Все еще было неясно, зыбко, непривычно, но уже так близко, так близко! В ушах пел кларнет, а горло сжималось от желания выпустить на волю парочку звонких трелей.
– Итак, – сказал Гедалья, подождав, когда закроется дверь за секретаршей, что принесла на сиротском пластиковом подносе три чашки отличного кофе. – Итак, Натан считает, что ты будешь хорош в России. Что тебе там медом намазано. Что там тебе самое место…

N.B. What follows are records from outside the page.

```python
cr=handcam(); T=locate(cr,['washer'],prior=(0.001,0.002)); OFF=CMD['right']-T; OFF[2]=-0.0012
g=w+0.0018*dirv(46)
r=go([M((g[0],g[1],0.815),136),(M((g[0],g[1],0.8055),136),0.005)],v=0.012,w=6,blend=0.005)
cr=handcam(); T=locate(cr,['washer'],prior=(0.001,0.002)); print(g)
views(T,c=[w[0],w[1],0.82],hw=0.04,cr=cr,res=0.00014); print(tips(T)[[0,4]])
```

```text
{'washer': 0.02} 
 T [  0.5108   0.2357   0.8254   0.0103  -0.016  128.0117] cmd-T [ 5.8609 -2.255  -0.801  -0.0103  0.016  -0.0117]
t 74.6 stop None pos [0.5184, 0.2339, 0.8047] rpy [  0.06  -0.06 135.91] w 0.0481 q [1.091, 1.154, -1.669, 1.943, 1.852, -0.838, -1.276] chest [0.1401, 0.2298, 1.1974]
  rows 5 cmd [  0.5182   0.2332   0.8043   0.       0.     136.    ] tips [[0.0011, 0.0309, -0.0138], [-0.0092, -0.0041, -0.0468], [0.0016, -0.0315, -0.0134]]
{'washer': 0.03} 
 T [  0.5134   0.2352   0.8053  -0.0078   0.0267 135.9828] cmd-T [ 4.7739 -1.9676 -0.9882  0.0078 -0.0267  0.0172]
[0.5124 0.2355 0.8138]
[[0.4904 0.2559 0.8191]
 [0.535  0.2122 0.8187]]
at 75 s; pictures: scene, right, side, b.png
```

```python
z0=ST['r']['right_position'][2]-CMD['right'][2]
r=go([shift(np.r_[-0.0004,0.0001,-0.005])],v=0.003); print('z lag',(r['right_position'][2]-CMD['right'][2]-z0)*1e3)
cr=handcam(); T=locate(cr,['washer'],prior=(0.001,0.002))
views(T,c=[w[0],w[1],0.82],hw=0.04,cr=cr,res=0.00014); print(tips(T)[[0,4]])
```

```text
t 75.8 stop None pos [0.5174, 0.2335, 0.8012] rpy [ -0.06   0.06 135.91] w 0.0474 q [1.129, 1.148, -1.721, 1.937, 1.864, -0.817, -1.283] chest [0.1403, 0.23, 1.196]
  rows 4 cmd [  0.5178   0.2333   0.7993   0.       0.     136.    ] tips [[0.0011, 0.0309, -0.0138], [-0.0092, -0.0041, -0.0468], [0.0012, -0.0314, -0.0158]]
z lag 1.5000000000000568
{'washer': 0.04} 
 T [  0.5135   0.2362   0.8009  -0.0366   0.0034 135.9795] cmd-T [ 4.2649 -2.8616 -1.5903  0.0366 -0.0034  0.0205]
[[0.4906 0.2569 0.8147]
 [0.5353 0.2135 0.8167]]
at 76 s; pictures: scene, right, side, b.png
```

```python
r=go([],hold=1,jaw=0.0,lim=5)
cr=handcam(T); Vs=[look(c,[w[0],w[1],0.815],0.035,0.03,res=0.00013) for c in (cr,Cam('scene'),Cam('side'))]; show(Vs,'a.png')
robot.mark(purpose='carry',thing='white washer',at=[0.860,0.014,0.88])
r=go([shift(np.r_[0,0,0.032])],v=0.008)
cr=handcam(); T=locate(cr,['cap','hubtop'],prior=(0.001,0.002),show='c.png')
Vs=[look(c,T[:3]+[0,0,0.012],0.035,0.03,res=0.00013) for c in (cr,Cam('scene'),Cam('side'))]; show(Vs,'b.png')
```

Леон молчал. Почему за Гедальей, как за Владкой, всегда хотелось переговорить слова? Хотя это были два во всем диаметрально противоположных типа.
Пространство стола между Леоном и Гедальей казалось пустынным, бескрайним, специально непреодолимым.
Леон знал эти приемчики, сам использовал в работе и плевать на них хотел. Натан сидел чуть поодаль, в низком кресле, перекинув ногу на ногу, якобы комфортно раскинувшись, якобы не вмешиваясь, но своего раскосого бычьего взгляда с ситуации не спуская; следил за течением разговора, был сдержанно зорок: Гедалья славился неожиданными вспышками.
– Но мы не работаем в России, – продолжал тот своим высоким певучим голосом муэдзина, уперев взгляд ящеричных глазок куда-то между Леоном и Натаном. – И, откровенно говоря, я иначе представлял твое будущее. С твоим арабским, с твоими, откровенно говоря и несмотря ни на что, блестящими и многоплановыми данными… – И вдруг, оборвав себя, резко выплюнул: – Чего тебе дома не сидится?